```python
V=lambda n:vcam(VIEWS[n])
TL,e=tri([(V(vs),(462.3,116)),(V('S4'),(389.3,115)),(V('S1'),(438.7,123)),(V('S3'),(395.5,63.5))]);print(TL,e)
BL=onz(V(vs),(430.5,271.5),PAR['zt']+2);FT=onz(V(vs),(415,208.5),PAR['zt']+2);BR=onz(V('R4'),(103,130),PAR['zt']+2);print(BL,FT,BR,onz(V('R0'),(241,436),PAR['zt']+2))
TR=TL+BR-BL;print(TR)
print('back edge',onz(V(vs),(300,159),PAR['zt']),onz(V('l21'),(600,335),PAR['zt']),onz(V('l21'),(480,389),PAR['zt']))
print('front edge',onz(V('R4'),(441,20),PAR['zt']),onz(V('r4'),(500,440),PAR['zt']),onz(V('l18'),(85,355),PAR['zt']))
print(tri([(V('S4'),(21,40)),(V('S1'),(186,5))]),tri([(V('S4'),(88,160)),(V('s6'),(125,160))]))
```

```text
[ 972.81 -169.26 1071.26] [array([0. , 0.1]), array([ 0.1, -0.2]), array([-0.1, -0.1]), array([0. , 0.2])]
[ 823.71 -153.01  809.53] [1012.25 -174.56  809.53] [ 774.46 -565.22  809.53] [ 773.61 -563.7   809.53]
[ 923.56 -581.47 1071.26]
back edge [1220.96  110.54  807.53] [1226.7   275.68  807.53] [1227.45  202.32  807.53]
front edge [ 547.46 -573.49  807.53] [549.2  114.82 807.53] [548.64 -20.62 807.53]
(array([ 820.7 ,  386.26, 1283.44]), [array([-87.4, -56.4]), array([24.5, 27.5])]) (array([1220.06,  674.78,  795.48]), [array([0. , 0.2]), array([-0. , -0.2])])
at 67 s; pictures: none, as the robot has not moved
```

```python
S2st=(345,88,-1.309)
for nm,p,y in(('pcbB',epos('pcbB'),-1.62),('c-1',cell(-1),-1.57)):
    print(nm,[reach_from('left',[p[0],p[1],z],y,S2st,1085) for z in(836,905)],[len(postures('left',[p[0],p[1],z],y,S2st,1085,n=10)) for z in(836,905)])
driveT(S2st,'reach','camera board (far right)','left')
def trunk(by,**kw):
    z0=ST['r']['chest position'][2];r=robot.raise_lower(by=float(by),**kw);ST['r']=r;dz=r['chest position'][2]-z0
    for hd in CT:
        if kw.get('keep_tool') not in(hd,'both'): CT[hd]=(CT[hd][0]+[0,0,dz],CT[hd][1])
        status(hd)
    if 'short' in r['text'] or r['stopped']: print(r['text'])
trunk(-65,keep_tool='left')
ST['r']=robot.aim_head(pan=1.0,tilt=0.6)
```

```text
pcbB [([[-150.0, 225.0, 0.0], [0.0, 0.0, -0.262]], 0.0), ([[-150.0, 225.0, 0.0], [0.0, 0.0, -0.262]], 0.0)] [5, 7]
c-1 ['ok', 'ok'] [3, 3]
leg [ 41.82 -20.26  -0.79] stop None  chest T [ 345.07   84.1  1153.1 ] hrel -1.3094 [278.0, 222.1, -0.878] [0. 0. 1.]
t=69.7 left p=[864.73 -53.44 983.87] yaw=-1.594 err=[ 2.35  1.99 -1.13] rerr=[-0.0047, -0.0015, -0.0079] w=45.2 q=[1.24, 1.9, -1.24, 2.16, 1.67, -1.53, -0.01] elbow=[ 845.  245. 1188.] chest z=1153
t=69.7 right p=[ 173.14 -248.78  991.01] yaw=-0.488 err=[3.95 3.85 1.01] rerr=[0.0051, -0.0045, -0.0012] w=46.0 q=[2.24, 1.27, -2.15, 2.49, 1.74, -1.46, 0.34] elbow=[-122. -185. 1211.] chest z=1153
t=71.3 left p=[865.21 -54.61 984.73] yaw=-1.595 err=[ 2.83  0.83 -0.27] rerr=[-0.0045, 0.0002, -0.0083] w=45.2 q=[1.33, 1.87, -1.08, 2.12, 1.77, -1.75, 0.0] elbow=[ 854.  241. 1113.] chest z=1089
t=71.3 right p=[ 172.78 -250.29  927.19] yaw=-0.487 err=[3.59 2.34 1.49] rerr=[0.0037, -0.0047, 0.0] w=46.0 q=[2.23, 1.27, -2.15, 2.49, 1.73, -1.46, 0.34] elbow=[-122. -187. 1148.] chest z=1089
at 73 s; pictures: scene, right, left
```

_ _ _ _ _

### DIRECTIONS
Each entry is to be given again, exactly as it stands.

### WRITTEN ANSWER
```python
V=lambda n:vcam(VIEWS[n])
TL,e=tri([(V(vs),(462.3,116)),(V('S4'),(389.3,115)),(V('S1'),(438.7,123)),(V('S3'),(395.5,63.5))]);print(TL,e)
BL=onz(V(vs),(430.5,271.5),PAR['zt']+2);FT=onz(V(vs),(415,208.5),PAR['zt']+2);BR=onz(V('R4'),(103,130),PAR['zt']+2);print(BL,FT,BR,onz(V('R0'),(241,436),PAR['zt']+2))
TR=TL+BR-BL;print(TR)
print('back edge',onz(V(vs),(300,159),PAR['zt']),onz(V('l21'),(600,335),PAR['zt']),onz(V('l21'),(480,389),PAR['zt']))
print('front edge',onz(V('R4'),(441,20),PAR['zt']),onz(V('r4'),(500,440),PAR['zt']),onz(V('l18'),(85,355),PAR['zt']))
print(tri([(V('S4'),(21,40)),(V('S1'),(186,5))]),tri([(V('S4'),(88,160)),(V('s6'),(125,160))]))
```

```text
[ 972.81 -169.26 1071.26] [array([0. , 0.1]), array([ 0.1, -0.2]), array([-0.1, -0.1]), array([0. , 0.2])]
[ 823.71 -153.01  809.53] [1012.25 -174.56  809.53] [ 774.46 -565.22  809.53] [ 773.61 -563.7   809.53]
[ 923.56 -581.47 1071.26]
back edge [1220.96  110.54  807.53] [1226.7   275.68  807.53] [1227.45  202.32  807.53]
front edge [ 547.46 -573.49  807.53] [549.2  114.82 807.53] [548.64 -20.62 807.53]
(array([ 820.7 ,  386.26, 1283.44]), [array([-87.4, -56.4]), array([24.5, 27.5])]) (array([1220.06,  674.78,  795.48]), [array([0. , 0.2]), array([-0. , -0.2])])
at 67 s; pictures: none, as the robot has not moved
```

```python
S2st=(345,88,-1.309)
for nm,p,y in(('pcbB',epos('pcbB'),-1.62),('c-1',cell(-1),-1.57)):
    print(nm,[reach_from('left',[p[0],p[1],z],y,S2st,1085) for z in(836,905)],[len(postures('left',[p[0],p[1],z],y,S2st,1085,n=10)) for z in(836,905)])
driveT(S2st,'reach','camera board (far right)','left')
def trunk(by,**kw):
    z0=ST['r']['chest position'][2];r=robot.raise_lower(by=float(by),**kw);ST['r']=r;dz=r['chest position'][2]-z0
    for hd in CT:
        if kw.get('keep_tool') not in(hd,'both'): CT[hd]=(CT[hd][0]+[0,0,dz],CT[hd][1])
        status(hd)
    if 'short' in r['text'] or r['stopped']: print(r['text'])
trunk(-65,keep_tool='left')
ST['r']=robot.aim_head(pan=1.0,tilt=0.6)
```

```text
pcbB [([[-150.0, 225.0, 0.0], [0.0, 0.0, -0.262]], 0.0), ([[-150.0, 225.0, 0.0], [0.0, 0.0, -0.262]], 0.0)] [5, 7]
c-1 ['ok', 'ok'] [3, 3]
leg [ 41.82 -20.26  -0.79] stop None  chest T [ 345.07   84.1  1153.1 ] hrel -1.3094 [278.0, 222.1, -0.878] [0. 0. 1.]
t=69.7 left p=[864.73 -53.44 983.87] yaw=-1.594 err=[ 2.35  1.99 -1.13] rerr=[-0.0047, -0.0015, -0.0079] w=45.2 q=[1.24, 1.9, -1.24, 2.16, 1.67, -1.53, -0.01] elbow=[ 845.  245. 1188.] chest z=1153
t=69.7 right p=[ 173.14 -248.78  991.01] yaw=-0.488 err=[3.95 3.85 1.01] rerr=[0.0051, -0.0045, -0.0012] w=46.0 q=[2.24, 1.27, -2.15, 2.49, 1.74, -1.46, 0.34] elbow=[-122. -185. 1211.] chest z=1153
t=71.3 left p=[865.21 -54.61 984.73] yaw=-1.595 err=[ 2.83  0.83 -0.27] rerr=[-0.0045, 0.0002, -0.0083] w=45.2 q=[1.33, 1.87, -1.08, 2.12, 1.77, -1.75, 0.0] elbow=[ 854.  241. 1113.] chest z=1089
t=71.3 right p=[ 172.78 -250.29  927.19] yaw=-0.487 err=[3.59 2.34 1.49] rerr=[0.0037, -0.0047, 0.0] w=46.0 q=[2.23, 1.27, -2.15, 2.49, 1.73, -1.46, 0.34] elbow=[-122. -187. 1148.] chest z=1089
at 73 s; pictures: scene, right, left
```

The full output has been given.